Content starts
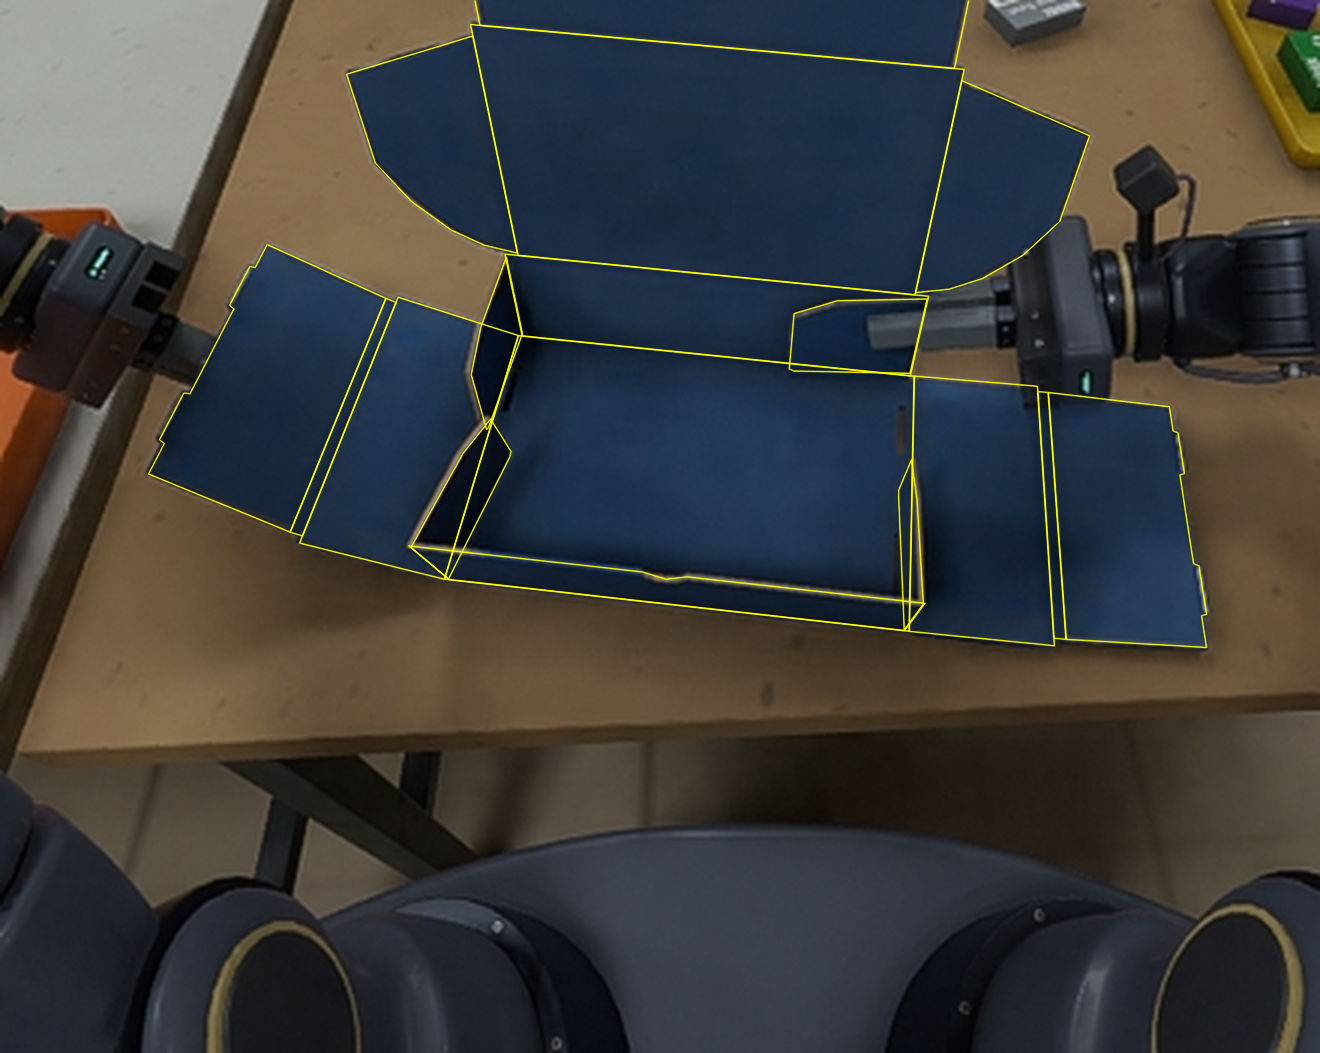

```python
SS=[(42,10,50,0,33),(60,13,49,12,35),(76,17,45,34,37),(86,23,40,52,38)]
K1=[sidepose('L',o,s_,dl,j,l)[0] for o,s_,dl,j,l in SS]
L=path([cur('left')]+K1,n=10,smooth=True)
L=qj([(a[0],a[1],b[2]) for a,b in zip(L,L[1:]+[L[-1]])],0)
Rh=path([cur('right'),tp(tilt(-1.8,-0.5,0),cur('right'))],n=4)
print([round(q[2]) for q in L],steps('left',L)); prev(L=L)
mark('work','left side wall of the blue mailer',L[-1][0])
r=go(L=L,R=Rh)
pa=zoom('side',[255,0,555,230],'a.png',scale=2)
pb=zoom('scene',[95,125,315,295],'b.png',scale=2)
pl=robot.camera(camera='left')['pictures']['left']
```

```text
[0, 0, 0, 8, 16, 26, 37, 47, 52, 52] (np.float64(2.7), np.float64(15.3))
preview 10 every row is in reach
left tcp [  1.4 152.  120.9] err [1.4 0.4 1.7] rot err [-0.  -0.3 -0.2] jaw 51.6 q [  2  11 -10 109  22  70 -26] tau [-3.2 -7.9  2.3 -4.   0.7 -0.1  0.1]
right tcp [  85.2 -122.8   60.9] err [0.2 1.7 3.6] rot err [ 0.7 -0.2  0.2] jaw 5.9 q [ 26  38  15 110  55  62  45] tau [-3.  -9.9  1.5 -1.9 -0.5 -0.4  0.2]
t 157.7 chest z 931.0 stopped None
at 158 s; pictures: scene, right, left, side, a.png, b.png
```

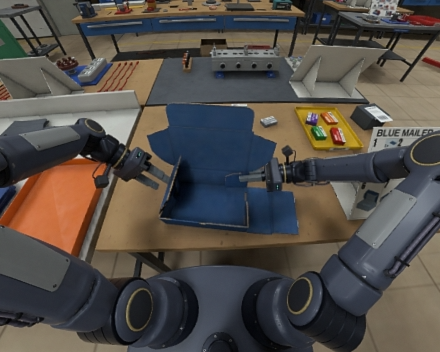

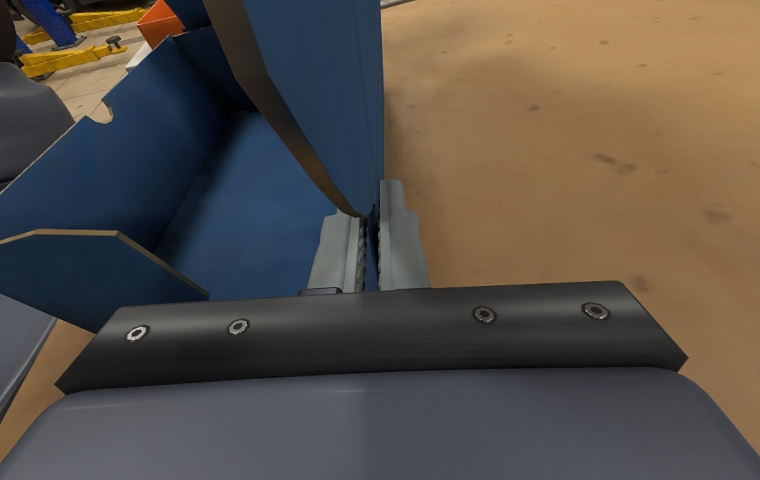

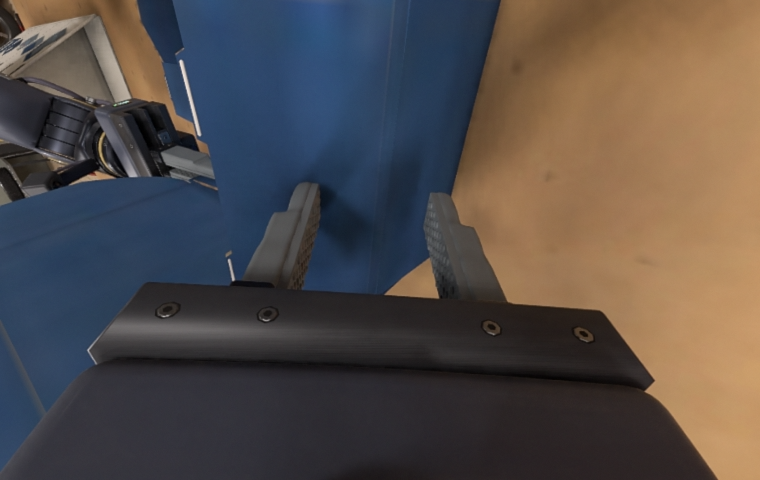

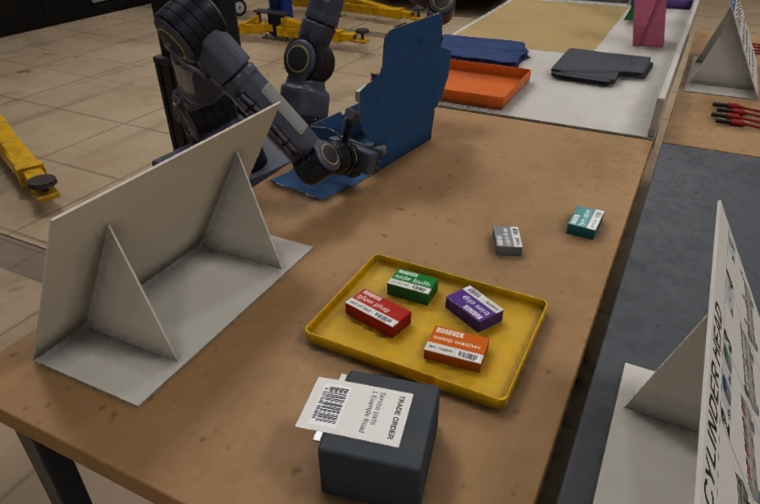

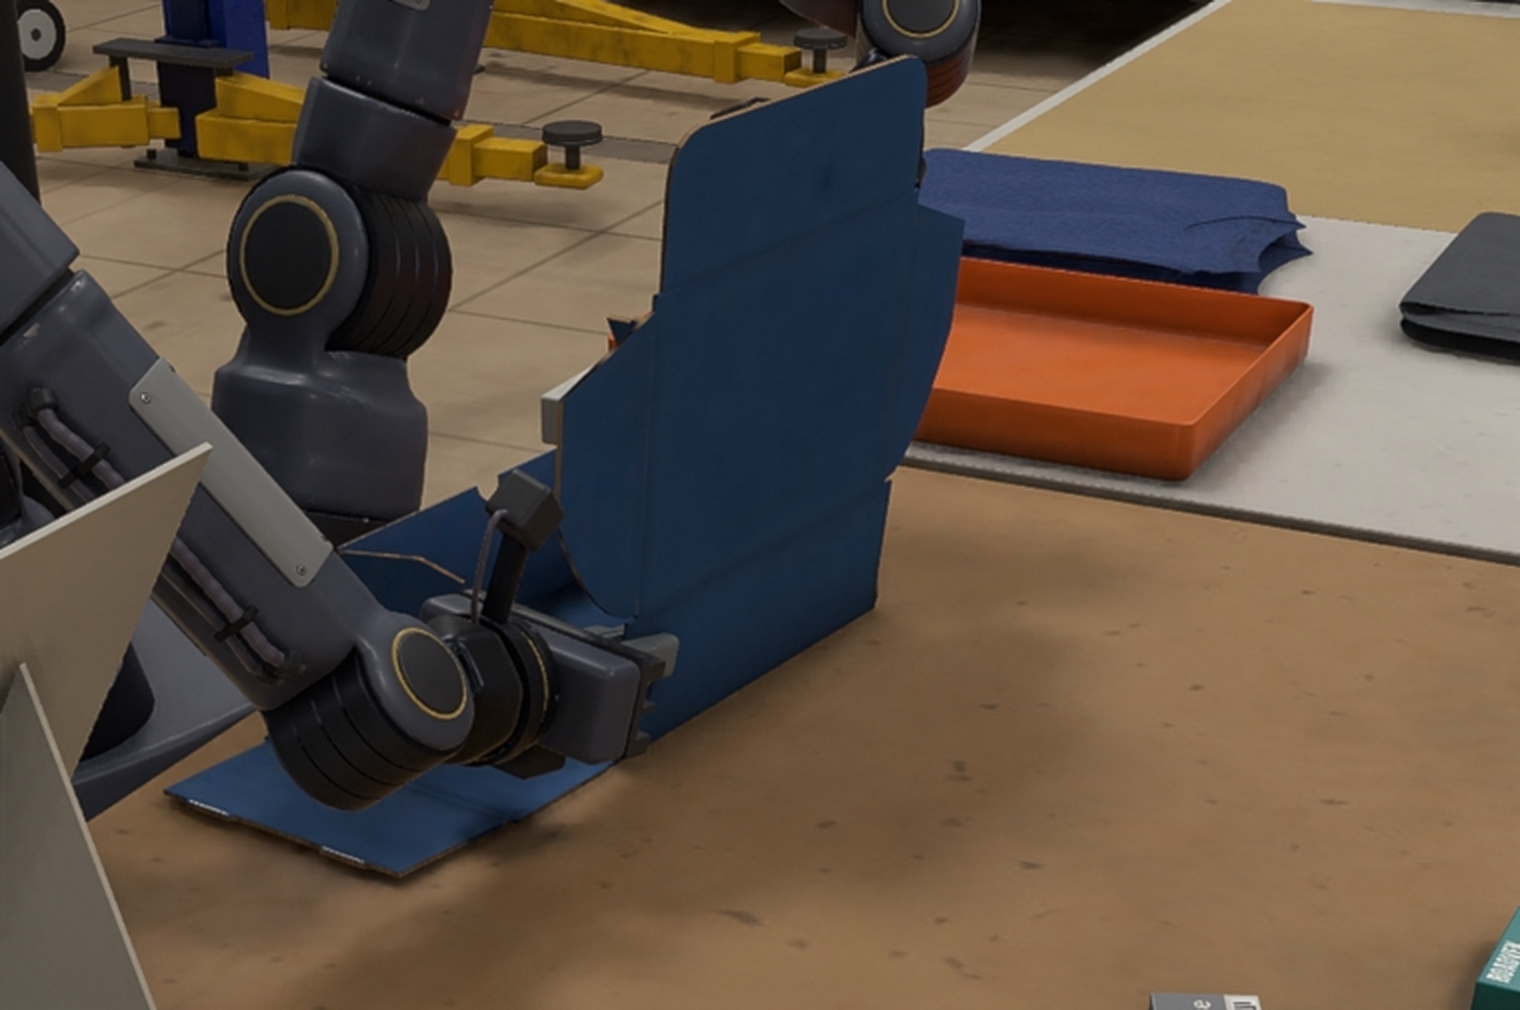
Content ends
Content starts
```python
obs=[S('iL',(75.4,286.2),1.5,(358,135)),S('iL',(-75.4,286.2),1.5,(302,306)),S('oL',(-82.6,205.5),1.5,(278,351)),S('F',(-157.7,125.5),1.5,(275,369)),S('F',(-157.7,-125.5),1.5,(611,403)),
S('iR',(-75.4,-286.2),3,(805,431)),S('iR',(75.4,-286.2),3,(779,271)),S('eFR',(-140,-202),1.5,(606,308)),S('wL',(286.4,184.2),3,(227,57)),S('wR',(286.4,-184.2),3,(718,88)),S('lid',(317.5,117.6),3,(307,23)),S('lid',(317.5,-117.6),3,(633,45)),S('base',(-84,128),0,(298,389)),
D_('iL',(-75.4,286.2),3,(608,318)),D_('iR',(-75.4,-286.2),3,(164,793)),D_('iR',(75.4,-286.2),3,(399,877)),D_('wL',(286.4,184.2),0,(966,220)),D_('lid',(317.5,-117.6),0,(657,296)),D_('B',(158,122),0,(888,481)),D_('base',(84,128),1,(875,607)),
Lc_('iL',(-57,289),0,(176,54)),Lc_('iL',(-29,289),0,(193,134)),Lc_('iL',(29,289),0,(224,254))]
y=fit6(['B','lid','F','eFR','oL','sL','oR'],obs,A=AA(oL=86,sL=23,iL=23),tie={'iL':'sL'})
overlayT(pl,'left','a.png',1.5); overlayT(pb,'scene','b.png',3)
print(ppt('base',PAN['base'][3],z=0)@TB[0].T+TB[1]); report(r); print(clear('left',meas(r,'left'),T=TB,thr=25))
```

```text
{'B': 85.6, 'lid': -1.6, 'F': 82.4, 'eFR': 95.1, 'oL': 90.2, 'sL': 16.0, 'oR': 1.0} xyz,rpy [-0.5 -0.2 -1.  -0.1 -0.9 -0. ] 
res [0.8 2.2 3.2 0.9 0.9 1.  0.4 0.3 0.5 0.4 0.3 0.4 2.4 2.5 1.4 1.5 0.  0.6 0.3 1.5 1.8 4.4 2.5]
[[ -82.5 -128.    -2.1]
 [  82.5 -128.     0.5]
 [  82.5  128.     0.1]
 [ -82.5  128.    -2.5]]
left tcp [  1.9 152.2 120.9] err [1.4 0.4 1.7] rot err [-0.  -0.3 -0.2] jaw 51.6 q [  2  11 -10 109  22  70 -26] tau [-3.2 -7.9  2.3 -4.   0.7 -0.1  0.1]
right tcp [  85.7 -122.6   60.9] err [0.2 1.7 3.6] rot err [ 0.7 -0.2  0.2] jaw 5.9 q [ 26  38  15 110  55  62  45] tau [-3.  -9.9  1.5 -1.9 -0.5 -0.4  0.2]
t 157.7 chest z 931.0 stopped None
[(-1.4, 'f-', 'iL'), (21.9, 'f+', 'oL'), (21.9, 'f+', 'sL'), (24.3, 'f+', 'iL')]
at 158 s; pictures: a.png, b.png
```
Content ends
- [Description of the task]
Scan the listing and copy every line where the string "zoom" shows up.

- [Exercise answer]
pa=zoom('side',[255,0,555,230],'a.png',scale=2)
pb=zoom('scene',[95,125,315,295],'b.png',scale=2)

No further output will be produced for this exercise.